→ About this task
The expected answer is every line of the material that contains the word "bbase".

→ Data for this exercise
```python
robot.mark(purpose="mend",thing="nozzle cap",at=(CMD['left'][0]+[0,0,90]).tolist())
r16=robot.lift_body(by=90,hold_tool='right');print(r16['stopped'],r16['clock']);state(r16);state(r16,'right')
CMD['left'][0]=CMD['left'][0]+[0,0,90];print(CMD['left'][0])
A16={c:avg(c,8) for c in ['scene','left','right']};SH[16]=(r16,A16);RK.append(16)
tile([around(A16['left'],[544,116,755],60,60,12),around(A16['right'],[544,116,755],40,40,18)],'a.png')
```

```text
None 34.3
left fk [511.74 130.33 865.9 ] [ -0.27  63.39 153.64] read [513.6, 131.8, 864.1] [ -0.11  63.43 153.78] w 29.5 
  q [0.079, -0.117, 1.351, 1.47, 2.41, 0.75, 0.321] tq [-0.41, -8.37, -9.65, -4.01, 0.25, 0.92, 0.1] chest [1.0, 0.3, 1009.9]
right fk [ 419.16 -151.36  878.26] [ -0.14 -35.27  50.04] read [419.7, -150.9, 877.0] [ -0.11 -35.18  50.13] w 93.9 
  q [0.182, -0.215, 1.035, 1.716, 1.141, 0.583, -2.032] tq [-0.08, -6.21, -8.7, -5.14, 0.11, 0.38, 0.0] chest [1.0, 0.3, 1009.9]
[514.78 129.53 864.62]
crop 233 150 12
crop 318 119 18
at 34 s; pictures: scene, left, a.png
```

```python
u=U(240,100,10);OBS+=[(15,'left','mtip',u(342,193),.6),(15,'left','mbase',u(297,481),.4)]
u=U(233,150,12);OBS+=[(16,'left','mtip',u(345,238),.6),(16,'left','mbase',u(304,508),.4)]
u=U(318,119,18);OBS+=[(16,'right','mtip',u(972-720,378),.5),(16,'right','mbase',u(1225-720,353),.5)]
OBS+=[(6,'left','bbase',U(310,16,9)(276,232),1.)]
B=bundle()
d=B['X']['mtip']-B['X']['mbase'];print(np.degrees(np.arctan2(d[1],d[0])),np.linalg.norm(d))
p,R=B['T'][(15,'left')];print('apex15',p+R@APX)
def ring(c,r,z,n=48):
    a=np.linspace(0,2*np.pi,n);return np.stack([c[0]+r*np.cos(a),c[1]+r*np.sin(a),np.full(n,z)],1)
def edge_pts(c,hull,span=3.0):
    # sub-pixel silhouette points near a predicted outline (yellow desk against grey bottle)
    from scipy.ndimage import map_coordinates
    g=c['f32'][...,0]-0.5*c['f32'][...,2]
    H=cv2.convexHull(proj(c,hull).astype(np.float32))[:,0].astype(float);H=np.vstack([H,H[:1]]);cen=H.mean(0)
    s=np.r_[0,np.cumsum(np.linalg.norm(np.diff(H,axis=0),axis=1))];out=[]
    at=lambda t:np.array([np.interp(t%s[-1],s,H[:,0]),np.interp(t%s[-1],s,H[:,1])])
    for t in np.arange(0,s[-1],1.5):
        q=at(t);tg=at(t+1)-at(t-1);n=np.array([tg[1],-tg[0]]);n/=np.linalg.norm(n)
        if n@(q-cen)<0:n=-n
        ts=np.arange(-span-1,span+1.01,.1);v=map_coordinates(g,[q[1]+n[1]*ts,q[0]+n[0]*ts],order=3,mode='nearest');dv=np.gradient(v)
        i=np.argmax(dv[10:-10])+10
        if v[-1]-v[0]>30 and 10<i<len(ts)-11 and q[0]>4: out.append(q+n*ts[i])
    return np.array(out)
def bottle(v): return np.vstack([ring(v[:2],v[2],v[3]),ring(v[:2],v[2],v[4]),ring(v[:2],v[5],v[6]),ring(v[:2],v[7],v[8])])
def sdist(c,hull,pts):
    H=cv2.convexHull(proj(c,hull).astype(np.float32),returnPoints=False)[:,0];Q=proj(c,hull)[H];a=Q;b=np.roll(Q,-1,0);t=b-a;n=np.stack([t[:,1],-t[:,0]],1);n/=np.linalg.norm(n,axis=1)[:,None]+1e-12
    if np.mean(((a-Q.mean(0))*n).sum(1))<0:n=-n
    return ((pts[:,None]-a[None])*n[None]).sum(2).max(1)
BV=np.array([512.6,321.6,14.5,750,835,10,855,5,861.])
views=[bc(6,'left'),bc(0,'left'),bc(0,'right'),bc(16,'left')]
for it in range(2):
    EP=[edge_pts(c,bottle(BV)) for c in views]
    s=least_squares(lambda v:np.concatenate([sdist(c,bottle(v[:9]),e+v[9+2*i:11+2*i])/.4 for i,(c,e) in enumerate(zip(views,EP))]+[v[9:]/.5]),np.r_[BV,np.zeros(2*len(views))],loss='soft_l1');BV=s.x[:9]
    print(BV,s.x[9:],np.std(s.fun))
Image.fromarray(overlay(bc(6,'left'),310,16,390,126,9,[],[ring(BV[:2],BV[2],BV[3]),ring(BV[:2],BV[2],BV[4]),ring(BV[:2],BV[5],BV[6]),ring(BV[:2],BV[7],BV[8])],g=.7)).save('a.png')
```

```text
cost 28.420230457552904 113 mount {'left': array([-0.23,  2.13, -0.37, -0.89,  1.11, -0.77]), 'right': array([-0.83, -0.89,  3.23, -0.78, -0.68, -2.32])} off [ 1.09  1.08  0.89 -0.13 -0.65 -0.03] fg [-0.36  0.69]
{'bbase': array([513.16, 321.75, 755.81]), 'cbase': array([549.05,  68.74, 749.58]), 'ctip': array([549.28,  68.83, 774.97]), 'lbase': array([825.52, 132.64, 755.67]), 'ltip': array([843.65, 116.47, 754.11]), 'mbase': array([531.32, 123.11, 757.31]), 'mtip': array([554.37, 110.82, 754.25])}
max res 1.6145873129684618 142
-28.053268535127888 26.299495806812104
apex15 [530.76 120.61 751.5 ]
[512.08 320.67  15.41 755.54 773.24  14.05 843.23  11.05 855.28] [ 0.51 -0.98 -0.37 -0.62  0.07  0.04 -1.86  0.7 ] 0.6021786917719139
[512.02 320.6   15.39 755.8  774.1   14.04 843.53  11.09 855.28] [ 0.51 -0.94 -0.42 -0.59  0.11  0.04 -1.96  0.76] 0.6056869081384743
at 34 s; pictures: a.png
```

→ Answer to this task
OBS+=[(6,'left','bbase',U(310,16,9)(276,232),1.)]
{'bbase': array([513.16, 321.75, 755.81]), 'cbase': array([549.05,  68.74, 749.58]), 'ctip': array([549.28,  68.83, 774.97]), 'lbase': array([825.52, 132.64, 755.67]), 'ltip': array([843.65, 116.47, 754.11]), 'mbase': array([531.32, 123.11, 757.31]), 'mtip': array([554.37, 110.82, 754.25])}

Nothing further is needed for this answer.